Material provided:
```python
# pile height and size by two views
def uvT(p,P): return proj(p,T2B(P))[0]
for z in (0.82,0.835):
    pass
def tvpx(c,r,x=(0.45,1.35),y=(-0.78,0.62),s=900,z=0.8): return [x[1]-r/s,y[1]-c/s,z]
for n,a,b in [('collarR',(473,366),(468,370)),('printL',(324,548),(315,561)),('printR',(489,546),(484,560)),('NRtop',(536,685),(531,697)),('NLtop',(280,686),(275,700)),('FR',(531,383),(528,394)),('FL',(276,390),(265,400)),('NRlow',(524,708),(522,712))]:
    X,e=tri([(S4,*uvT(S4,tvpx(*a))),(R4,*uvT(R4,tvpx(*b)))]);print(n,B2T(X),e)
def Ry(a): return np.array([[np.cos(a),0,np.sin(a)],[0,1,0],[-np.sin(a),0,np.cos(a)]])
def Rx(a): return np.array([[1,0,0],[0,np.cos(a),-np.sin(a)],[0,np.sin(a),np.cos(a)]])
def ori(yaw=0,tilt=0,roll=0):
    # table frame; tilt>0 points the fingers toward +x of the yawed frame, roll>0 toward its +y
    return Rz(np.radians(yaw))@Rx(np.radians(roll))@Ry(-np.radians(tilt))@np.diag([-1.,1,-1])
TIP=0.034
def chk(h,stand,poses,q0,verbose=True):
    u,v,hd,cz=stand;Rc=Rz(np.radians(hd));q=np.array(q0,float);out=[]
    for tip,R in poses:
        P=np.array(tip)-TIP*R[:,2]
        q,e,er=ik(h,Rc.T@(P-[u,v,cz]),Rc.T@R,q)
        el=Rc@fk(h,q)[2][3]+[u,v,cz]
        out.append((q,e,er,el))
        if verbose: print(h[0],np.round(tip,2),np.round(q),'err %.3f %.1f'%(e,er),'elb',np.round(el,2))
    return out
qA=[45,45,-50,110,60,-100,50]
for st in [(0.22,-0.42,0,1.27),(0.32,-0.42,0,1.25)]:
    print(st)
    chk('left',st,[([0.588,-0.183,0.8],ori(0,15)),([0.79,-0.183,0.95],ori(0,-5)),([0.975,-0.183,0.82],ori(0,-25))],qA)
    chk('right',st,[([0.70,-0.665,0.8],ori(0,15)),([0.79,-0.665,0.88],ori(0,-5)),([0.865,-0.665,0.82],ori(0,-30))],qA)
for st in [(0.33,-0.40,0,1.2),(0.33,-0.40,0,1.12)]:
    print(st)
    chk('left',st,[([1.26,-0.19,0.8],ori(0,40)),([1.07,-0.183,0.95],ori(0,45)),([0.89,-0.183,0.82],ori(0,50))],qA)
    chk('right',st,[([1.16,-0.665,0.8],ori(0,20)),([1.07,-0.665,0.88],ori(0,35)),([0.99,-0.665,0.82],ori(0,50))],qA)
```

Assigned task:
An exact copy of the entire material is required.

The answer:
```python
# pile height and size by two views
def uvT(p,P): return proj(p,T2B(P))[0]
for z in (0.82,0.835):
    pass
def tvpx(c,r,x=(0.45,1.35),y=(-0.78,0.62),s=900,z=0.8): return [x[1]-r/s,y[1]-c/s,z]
for n,a,b in [('collarR',(473,366),(468,370)),('printL',(324,548),(315,561)),('printR',(489,546),(484,560)),('NRtop',(536,685),(531,697)),('NLtop',(280,686),(275,700)),('FR',(531,383),(528,394)),('FL',(276,390),(265,400)),('NRlow',(524,708),(522,712))]:
    X,e=tri([(S4,*uvT(S4,tvpx(*a))),(R4,*uvT(R4,tvpx(*b)))]);print(n,B2T(X),e)
def Ry(a): return np.array([[np.cos(a),0,np.sin(a)],[0,1,0],[-np.sin(a),0,np.cos(a)]])
def Rx(a): return np.array([[1,0,0],[0,np.cos(a),-np.sin(a)],[0,np.sin(a),np.cos(a)]])
def ori(yaw=0,tilt=0,roll=0):
    # table frame; tilt>0 points the fingers toward +x of the yawed frame, roll>0 toward its +y
    return Rz(np.radians(yaw))@Rx(np.radians(roll))@Ry(-np.radians(tilt))@np.diag([-1.,1,-1])
TIP=0.034
def chk(h,stand,poses,q0,verbose=True):
    u,v,hd,cz=stand;Rc=Rz(np.radians(hd));q=np.array(q0,float);out=[]
    for tip,R in poses:
        P=np.array(tip)-TIP*R[:,2]
        q,e,er=ik(h,Rc.T@(P-[u,v,cz]),Rc.T@R,q)
        el=Rc@fk(h,q)[2][3]+[u,v,cz]
        out.append((q,e,er,el))
        if verbose: print(h[0],np.round(tip,2),np.round(q),'err %.3f %.1f'%(e,er),'elb',np.round(el,2))
    return out
qA=[45,45,-50,110,60,-100,50]
for st in [(0.22,-0.42,0,1.27),(0.32,-0.42,0,1.25)]:
    print(st)
    chk('left',st,[([0.588,-0.183,0.8],ori(0,15)),([0.79,-0.183,0.95],ori(0,-5)),([0.975,-0.183,0.82],ori(0,-25))],qA)
    chk('right',st,[([0.70,-0.665,0.8],ori(0,15)),([0.79,-0.665,0.88],ori(0,-5)),([0.865,-0.665,0.82],ori(0,-30))],qA)
for st in [(0.33,-0.40,0,1.2),(0.33,-0.40,0,1.12)]:
    print(st)
    chk('left',st,[([1.26,-0.19,0.8],ori(0,40)),([1.07,-0.183,0.95],ori(0,45)),([0.89,-0.183,0.82],ori(0,50))],qA)
    chk('right',st,[([1.16,-0.665,0.8],ori(0,20)),([1.07,-0.665,0.88],ori(0,35)),([0.99,-0.665,0.82],ori(0,50))],qA)
```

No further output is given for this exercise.